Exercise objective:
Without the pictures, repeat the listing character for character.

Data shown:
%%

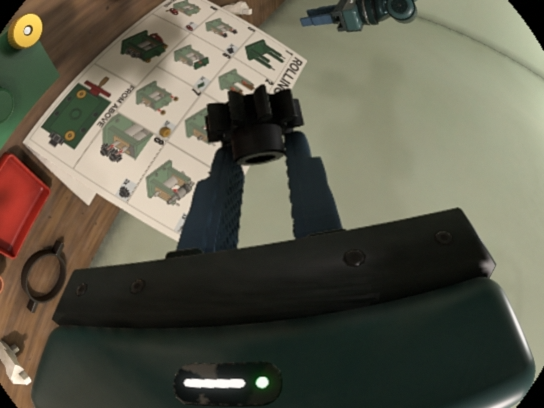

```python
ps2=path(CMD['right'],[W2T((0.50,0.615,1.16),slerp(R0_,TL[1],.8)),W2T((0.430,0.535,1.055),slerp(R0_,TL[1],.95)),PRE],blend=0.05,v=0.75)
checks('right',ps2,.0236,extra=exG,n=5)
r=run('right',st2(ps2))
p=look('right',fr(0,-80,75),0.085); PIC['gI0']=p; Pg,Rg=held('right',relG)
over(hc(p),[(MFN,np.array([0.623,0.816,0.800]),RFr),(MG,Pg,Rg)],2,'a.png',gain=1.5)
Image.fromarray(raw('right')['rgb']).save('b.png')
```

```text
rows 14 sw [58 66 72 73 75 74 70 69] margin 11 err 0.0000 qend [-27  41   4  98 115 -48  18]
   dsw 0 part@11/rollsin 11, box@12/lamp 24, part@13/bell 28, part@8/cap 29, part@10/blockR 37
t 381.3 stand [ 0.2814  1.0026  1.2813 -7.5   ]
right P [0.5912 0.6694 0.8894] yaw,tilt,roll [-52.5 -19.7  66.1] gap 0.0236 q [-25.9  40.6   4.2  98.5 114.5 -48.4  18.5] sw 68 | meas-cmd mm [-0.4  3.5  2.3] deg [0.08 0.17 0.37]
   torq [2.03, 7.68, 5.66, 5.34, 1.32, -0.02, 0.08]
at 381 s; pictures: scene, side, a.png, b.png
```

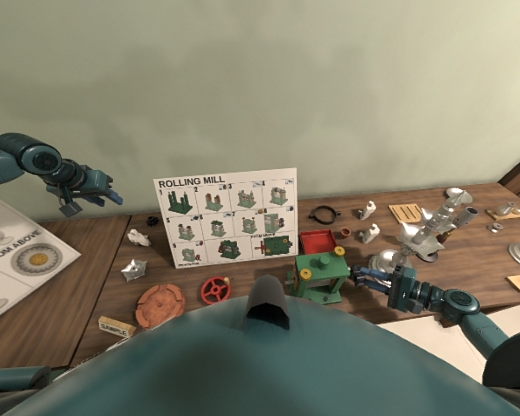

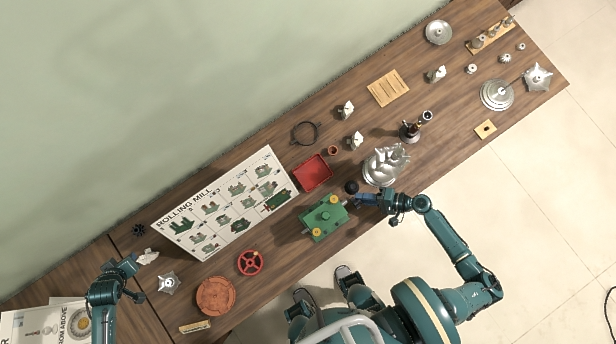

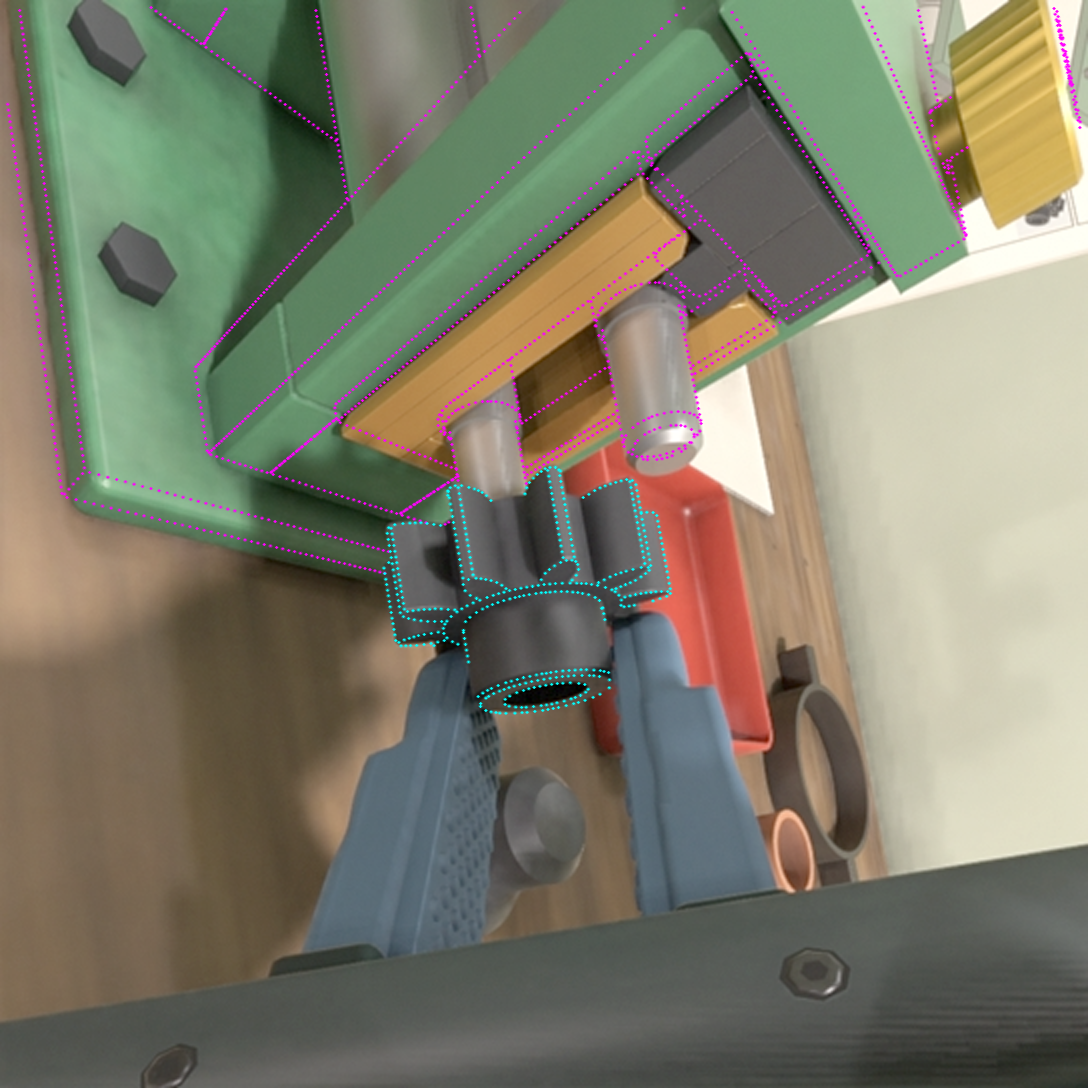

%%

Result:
```python
ps2=path(CMD['right'],[W2T((0.50,0.615,1.16),slerp(R0_,TL[1],.8)),W2T((0.430,0.535,1.055),slerp(R0_,TL[1],.95)),PRE],blend=0.05,v=0.75)
checks('right',ps2,.0236,extra=exG,n=5)
r=run('right',st2(ps2))
p=look('right',fr(0,-80,75),0.085); PIC['gI0']=p; Pg,Rg=held('right',relG)
over(hc(p),[(MFN,np.array([0.623,0.816,0.800]),RFr),(MG,Pg,Rg)],2,'a.png',gain=1.5)
Image.fromarray(raw('right')['rgb']).save('b.png')
```

```text
rows 14 sw [58 66 72 73 75 74 70 69] margin 11 err 0.0000 qend [-27  41   4  98 115 -48  18]
   dsw 0 part@11/rollsin 11, box@12/lamp 24, part@13/bell 28, part@8/cap 29, part@10/blockR 37
t 381.3 stand [ 0.2814  1.0026  1.2813 -7.5   ]
right P [0.5912 0.6694 0.8894] yaw,tilt,roll [-52.5 -19.7  66.1] gap 0.0236 q [-25.9  40.6   4.2  98.5 114.5 -48.4  18.5] sw 68 | meas-cmd mm [-0.4  3.5  2.3] deg [0.08 0.17 0.37]
   torq [2.03, 7.68, 5.66, 5.34, 1.32, -0.02, 0.08]
at 381 s; pictures: scene, side, a.png, b.png
```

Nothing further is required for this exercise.